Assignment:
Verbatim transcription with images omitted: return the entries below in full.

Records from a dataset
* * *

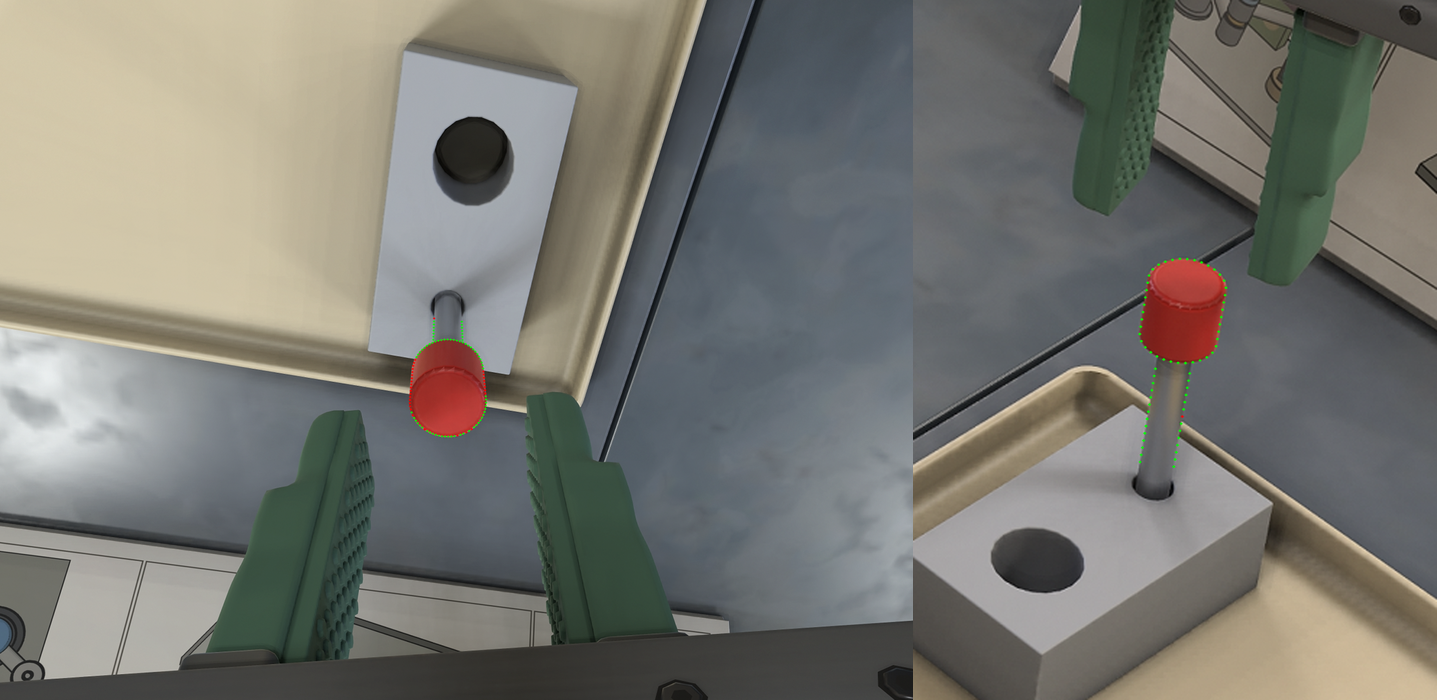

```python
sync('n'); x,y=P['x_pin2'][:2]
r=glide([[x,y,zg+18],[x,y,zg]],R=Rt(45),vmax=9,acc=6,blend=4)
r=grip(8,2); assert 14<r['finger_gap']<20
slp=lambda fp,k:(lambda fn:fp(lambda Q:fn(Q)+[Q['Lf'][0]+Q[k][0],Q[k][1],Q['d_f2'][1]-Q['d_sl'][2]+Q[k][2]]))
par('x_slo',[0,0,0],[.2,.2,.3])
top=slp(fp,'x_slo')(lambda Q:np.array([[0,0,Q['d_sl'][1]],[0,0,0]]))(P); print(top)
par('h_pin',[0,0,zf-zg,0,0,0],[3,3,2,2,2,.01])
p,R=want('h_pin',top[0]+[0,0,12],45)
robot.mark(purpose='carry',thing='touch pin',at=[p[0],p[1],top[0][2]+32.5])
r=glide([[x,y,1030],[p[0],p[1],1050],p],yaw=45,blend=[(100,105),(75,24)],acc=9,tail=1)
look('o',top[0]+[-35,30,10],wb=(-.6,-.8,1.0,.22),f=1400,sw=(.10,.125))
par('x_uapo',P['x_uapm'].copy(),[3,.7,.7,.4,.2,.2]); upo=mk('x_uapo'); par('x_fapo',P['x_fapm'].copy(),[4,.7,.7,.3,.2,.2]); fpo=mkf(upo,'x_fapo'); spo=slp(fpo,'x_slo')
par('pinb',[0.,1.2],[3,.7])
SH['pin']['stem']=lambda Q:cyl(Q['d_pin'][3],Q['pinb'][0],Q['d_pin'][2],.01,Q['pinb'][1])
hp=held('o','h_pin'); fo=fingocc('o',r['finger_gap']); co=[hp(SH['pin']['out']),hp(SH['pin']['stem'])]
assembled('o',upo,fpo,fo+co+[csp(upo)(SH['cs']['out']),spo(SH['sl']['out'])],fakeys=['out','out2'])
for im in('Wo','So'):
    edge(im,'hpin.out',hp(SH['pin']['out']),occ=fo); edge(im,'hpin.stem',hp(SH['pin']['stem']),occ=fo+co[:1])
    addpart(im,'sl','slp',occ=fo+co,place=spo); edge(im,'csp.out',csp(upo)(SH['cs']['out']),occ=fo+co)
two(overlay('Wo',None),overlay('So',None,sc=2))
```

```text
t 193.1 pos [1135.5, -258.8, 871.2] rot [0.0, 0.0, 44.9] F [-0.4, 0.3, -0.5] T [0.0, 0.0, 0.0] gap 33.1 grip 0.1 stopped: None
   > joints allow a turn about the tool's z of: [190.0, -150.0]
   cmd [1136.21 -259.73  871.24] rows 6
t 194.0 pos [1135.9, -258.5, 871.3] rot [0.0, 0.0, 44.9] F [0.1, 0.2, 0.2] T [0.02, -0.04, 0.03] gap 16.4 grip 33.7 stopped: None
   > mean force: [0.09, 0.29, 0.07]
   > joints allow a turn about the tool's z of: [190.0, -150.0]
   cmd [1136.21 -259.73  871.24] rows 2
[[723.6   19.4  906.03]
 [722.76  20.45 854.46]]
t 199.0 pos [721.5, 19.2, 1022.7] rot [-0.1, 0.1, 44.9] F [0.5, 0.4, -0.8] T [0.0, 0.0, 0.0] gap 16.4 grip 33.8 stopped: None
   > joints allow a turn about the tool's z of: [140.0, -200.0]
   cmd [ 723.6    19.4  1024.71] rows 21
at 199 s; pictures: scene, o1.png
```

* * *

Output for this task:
```python
sync('n'); x,y=P['x_pin2'][:2]
r=glide([[x,y,zg+18],[x,y,zg]],R=Rt(45),vmax=9,acc=6,blend=4)
r=grip(8,2); assert 14<r['finger_gap']<20
slp=lambda fp,k:(lambda fn:fp(lambda Q:fn(Q)+[Q['Lf'][0]+Q[k][0],Q[k][1],Q['d_f2'][1]-Q['d_sl'][2]+Q[k][2]]))
par('x_slo',[0,0,0],[.2,.2,.3])
top=slp(fp,'x_slo')(lambda Q:np.array([[0,0,Q['d_sl'][1]],[0,0,0]]))(P); print(top)
par('h_pin',[0,0,zf-zg,0,0,0],[3,3,2,2,2,.01])
p,R=want('h_pin',top[0]+[0,0,12],45)
robot.mark(purpose='carry',thing='touch pin',at=[p[0],p[1],top[0][2]+32.5])
r=glide([[x,y,1030],[p[0],p[1],1050],p],yaw=45,blend=[(100,105),(75,24)],acc=9,tail=1)
look('o',top[0]+[-35,30,10],wb=(-.6,-.8,1.0,.22),f=1400,sw=(.10,.125))
par('x_uapo',P['x_uapm'].copy(),[3,.7,.7,.4,.2,.2]); upo=mk('x_uapo'); par('x_fapo',P['x_fapm'].copy(),[4,.7,.7,.3,.2,.2]); fpo=mkf(upo,'x_fapo'); spo=slp(fpo,'x_slo')
par('pinb',[0.,1.2],[3,.7])
SH['pin']['stem']=lambda Q:cyl(Q['d_pin'][3],Q['pinb'][0],Q['d_pin'][2],.01,Q['pinb'][1])
hp=held('o','h_pin'); fo=fingocc('o',r['finger_gap']); co=[hp(SH['pin']['out']),hp(SH['pin']['stem'])]
assembled('o',upo,fpo,fo+co+[csp(upo)(SH['cs']['out']),spo(SH['sl']['out'])],fakeys=['out','out2'])
for im in('Wo','So'):
    edge(im,'hpin.out',hp(SH['pin']['out']),occ=fo); edge(im,'hpin.stem',hp(SH['pin']['stem']),occ=fo+co[:1])
    addpart(im,'sl','slp',occ=fo+co,place=spo); edge(im,'csp.out',csp(upo)(SH['cs']['out']),occ=fo+co)
two(overlay('Wo',None),overlay('So',None,sc=2))
```

```text
t 193.1 pos [1135.5, -258.8, 871.2] rot [0.0, 0.0, 44.9] F [-0.4, 0.3, -0.5] T [0.0, 0.0, 0.0] gap 33.1 grip 0.1 stopped: None
   > joints allow a turn about the tool's z of: [190.0, -150.0]
   cmd [1136.21 -259.73  871.24] rows 6
t 194.0 pos [1135.9, -258.5, 871.3] rot [0.0, 0.0, 44.9] F [0.1, 0.2, 0.2] T [0.02, -0.04, 0.03] gap 16.4 grip 33.7 stopped: None
   > mean force: [0.09, 0.29, 0.07]
   > joints allow a turn about the tool's z of: [190.0, -150.0]
   cmd [1136.21 -259.73  871.24] rows 2
[[723.6   19.4  906.03]
 [722.76  20.45 854.46]]
t 199.0 pos [721.5, 19.2, 1022.7] rot [-0.1, 0.1, 44.9] F [0.5, 0.4, -0.8] T [0.0, 0.0, 0.0] gap 16.4 grip 33.8 stopped: None
   > joints allow a turn about the tool's z of: [140.0, -200.0]
   cmd [ 723.6    19.4  1024.71] rows 21
at 199 s; pictures: scene, o1.png
```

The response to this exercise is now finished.